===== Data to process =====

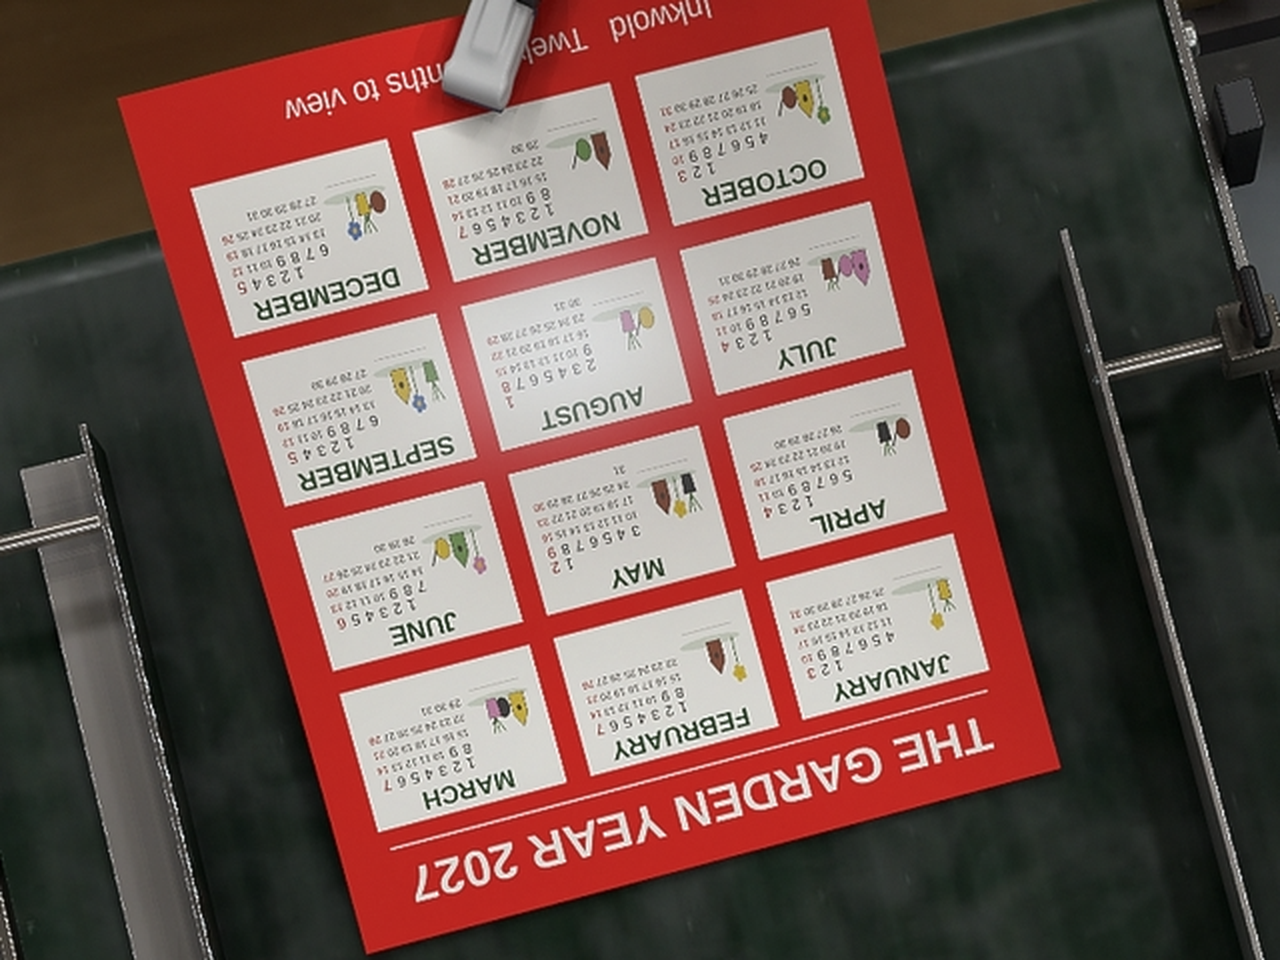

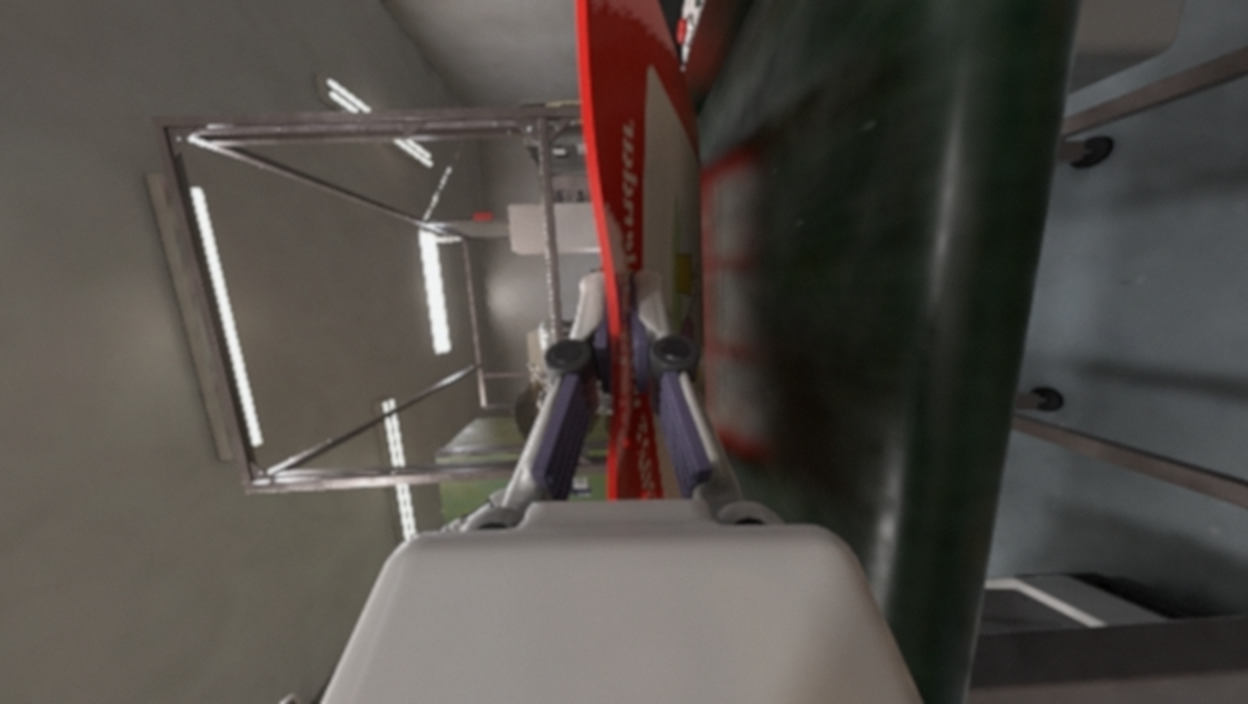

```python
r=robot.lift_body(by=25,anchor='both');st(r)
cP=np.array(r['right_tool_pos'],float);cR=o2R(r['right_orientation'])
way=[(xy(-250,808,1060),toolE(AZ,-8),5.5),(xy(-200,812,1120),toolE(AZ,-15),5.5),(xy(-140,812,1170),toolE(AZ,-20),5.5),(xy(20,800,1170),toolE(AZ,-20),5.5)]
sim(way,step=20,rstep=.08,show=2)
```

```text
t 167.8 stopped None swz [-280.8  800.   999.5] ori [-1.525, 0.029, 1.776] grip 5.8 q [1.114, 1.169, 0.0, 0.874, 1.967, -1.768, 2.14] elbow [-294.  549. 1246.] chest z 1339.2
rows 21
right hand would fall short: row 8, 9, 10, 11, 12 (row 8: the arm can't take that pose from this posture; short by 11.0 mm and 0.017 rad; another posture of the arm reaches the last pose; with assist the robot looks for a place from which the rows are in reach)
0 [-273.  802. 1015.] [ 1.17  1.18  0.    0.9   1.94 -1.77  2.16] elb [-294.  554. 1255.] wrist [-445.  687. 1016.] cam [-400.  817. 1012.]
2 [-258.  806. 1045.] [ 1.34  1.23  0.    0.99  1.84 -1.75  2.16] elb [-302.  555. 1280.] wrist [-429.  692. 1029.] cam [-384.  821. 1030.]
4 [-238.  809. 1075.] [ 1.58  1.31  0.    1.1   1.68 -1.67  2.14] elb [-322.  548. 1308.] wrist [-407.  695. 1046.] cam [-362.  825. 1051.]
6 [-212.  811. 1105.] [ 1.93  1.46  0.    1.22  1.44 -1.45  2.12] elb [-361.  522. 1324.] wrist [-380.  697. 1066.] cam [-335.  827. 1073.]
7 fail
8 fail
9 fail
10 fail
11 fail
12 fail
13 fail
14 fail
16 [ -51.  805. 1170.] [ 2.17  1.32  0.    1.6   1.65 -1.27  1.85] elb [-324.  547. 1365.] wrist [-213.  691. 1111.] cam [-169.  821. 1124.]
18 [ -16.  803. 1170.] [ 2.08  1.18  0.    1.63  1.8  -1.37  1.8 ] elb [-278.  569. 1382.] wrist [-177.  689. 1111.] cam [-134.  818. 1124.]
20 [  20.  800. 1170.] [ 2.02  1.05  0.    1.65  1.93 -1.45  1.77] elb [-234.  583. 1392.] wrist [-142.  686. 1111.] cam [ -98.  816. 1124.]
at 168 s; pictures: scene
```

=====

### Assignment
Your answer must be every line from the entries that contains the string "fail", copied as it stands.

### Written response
7 fail
8 fail
9 fail
10 fail
11 fail
12 fail
13 fail
14 fail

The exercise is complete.